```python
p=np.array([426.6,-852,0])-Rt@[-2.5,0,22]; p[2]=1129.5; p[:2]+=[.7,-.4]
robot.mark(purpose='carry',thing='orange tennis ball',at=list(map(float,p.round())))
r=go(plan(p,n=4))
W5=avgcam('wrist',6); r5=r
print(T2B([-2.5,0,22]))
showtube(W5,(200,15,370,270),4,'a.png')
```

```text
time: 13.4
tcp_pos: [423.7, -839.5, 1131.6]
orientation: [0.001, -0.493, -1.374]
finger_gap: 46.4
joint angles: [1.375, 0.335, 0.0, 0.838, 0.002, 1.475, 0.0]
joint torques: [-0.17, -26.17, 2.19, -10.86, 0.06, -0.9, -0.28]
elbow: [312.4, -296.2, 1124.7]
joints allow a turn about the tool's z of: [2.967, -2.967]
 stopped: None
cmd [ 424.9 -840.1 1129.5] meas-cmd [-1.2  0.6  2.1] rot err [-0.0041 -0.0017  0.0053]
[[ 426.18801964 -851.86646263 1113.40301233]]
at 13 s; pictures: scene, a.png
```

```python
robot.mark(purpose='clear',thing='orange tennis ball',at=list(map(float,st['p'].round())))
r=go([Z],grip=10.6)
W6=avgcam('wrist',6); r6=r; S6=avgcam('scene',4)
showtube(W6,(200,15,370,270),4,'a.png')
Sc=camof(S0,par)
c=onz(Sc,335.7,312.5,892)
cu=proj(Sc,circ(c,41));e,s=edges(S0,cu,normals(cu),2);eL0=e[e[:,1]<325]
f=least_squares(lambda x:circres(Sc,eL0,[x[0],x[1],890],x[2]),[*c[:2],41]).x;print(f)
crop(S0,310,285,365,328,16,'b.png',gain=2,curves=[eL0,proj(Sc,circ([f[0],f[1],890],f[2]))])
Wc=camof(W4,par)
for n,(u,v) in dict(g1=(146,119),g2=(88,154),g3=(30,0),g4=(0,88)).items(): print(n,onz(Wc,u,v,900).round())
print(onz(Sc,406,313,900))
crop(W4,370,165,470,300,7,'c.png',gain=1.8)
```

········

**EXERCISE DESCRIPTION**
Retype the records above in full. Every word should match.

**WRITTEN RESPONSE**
```python
p=np.array([426.6,-852,0])-Rt@[-2.5,0,22]; p[2]=1129.5; p[:2]+=[.7,-.4]
robot.mark(purpose='carry',thing='orange tennis ball',at=list(map(float,p.round())))
r=go(plan(p,n=4))
W5=avgcam('wrist',6); r5=r
print(T2B([-2.5,0,22]))
showtube(W5,(200,15,370,270),4,'a.png')
```

```text
time: 13.4
tcp_pos: [423.7, -839.5, 1131.6]
orientation: [0.001, -0.493, -1.374]
finger_gap: 46.4
joint angles: [1.375, 0.335, 0.0, 0.838, 0.002, 1.475, 0.0]
joint torques: [-0.17, -26.17, 2.19, -10.86, 0.06, -0.9, -0.28]
elbow: [312.4, -296.2, 1124.7]
joints allow a turn about the tool's z of: [2.967, -2.967]
 stopped: None
cmd [ 424.9 -840.1 1129.5] meas-cmd [-1.2  0.6  2.1] rot err [-0.0041 -0.0017  0.0053]
[[ 426.18801964 -851.86646263 1113.40301233]]
at 13 s; pictures: scene, a.png
```

```python
robot.mark(purpose='clear',thing='orange tennis ball',at=list(map(float,st['p'].round())))
r=go([Z],grip=10.6)
W6=avgcam('wrist',6); r6=r; S6=avgcam('scene',4)
showtube(W6,(200,15,370,270),4,'a.png')
Sc=camof(S0,par)
c=onz(Sc,335.7,312.5,892)
cu=proj(Sc,circ(c,41));e,s=edges(S0,cu,normals(cu),2);eL0=e[e[:,1]<325]
f=least_squares(lambda x:circres(Sc,eL0,[x[0],x[1],890],x[2]),[*c[:2],41]).x;print(f)
crop(S0,310,285,365,328,16,'b.png',gain=2,curves=[eL0,proj(Sc,circ([f[0],f[1],890],f[2]))])
Wc=camof(W4,par)
for n,(u,v) in dict(g1=(146,119),g2=(88,154),g3=(30,0),g4=(0,88)).items(): print(n,onz(Wc,u,v,900).round())
print(onz(Sc,406,313,900))
crop(W4,370,165,470,300,7,'c.png',gain=1.8)
```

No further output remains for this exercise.